Que a mídia se paute no frisson entre as torcidas pró-Alckmin e pró-Kassab, é natural e compreensível. Daí a ter os próprios candidatos e seus simpatizantes se engalfinhando como se fossem inimigos figadais, passa a ser quase uma atitude suicida. É legítimo e democrático haver candidaturas próprias à Prefeitura de São Paulo do PSDB e do DEM - assim como do PPS, o triunvirato partidário que elegeu José Serra prefeito em 2004.
A lógica de uma eleição em dois turnos desobriga o atrelamento automático. Forçar uma união agora, tentando desqualificar qualquer um dos atuais postulantes deste campo que resgatou a gestão da cidade depois do desgoverno instalado pelo PT, é que seria insano, incoerente e ilegítimo. Eventualmente até podemos ser adversários eleitorais, já que não há um nome de consenso - como foi Serra na última eleição paulistana - para unir PSDB, DEM e PPS no primeiro turno. Mas não somos inimigos enquanto nos unir a defesa das instituições democráticas e uma visão essencialmente republicana. O nosso antagonismo é ao aparelhamento do estado, à compra de votos, a esse neoliberalismo extemporâneo, a mensaleiros, sanguessugas e suas variações igualmente repugnantes.
O PPS apresenta a pré-candidatura da vereadora Soninha Francine à Prefeitura de São Paulo como alternativa para qualificar o debate, resgatar princípios e ideais que parecem fora de moda na política, construir um programa de governo verdadeiramente identificado com os cidadãos paulistanos e reaproximar o partido de movimentos populares e sociais.
É assim que entendemos que devem se colocar as diversas candidaturas no primeiro turno das eleições. Mais importante do que tentar antecipar a polarização natural do segundo turno é a construção de uma proposta viável para a cidade e a apresentação à sociedade de um programa detalhado para dar continuidade às conquistas da atual gestão, iniciada por José Serra e mantida por Gilberto Kassab. E reconhecendo as boas práticas de outras gestões, experiências positivas de outras metrópoles, sem deixar que a rivalidade partidária se sobreponha ao bom senso e ao verdadeiro interesse público.

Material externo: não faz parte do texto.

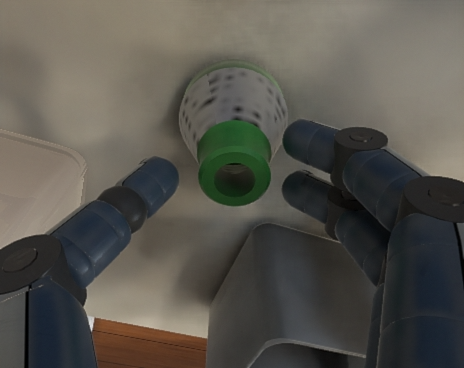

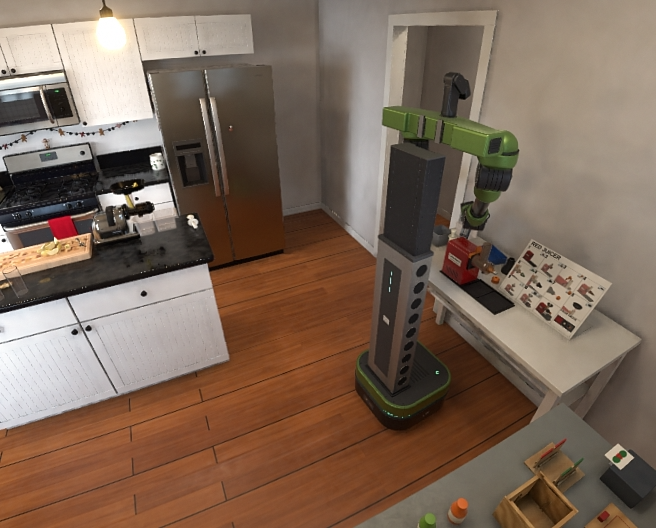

Pois é desta forma que se coloca a candidatura de Soninha: vamos disputar a prefeitura discutindo grandes temas, pensando a cidade no curto, médio e longo prazo. Analisar honestamente as possibilidades de solução de seus problemas, sem nenhum constrangimento ou obrigação de falar bem disso ou daquilo e mal deste ou daquele. E sem ter uma candidata que promete ser a sabe-tudo, resolver tudo, ter todas as boas idéias do mundo, mas assumindo o compromisso de discutir abertamente o que for mais complexo, mais polêmico, tanto com especialistas quanto com aqueles diretamente envolvidos em cada questão -- o arquiteto e o morador do conjunto habitacional; o gestor de saúde e o usuário; o técnico em transporte e o passageiro do ônibus.
Precisamos criar ou fazer funcionar muitos instrumentos de participação e controle, descentralizar a gestão, respeitar as peculiaridades dessa cidade imensa. O nosso objetivo é a qualidade de vida do cidadão paulistano, e temos certeza que a administração deve estar acima de disputas partidárias. O que não exclui uma visão política da administração, mas a política é meio e não fim.
Por outro lado, parece fundamental aos partidos, em uma eleição de dois turnos, reiterar à sociedade as suas identidades e marcas próprias. As eleições municipais podem favorecer este reposicionamento estratégico das legendas. Uma candidatura como a de Soninha Francine, pelo PPS, pode dar maior visibilidade e conteúdo a este arcabouço de intenções.
Se não bastasse tudo isso, São Paulo é o principal pólo do embate político, sócio-econômico e ideológico que será travado nacionalmente nas eleições de 2010. As várias candidaturas que se colocam no primeiro turno em 2008 e o rearranjo de forças - como o possível resgate do PMDB para este campo e o deslocamento do "bloquinho" (PDT, PSB e PCdoB) para fora da órbita petista - são emblemáticos para reproduzir no segundo turno paulistano a aliança que há quatro anos derrotou na cidade um modelo absolutamente equivocado de "governabilidade" (base de lançamento dos mesmos métodos deploráveis e práticas fisiológicas que foram reproduzidas no governo federal e geraram sucessivos escândalos). Uma coisa é óbvia: devemos ser mais inteligíveis ao eleitorado. Mas não subestimemos o eleitor. Cada paulistano está apto a fazer a sua opção pelo melhor.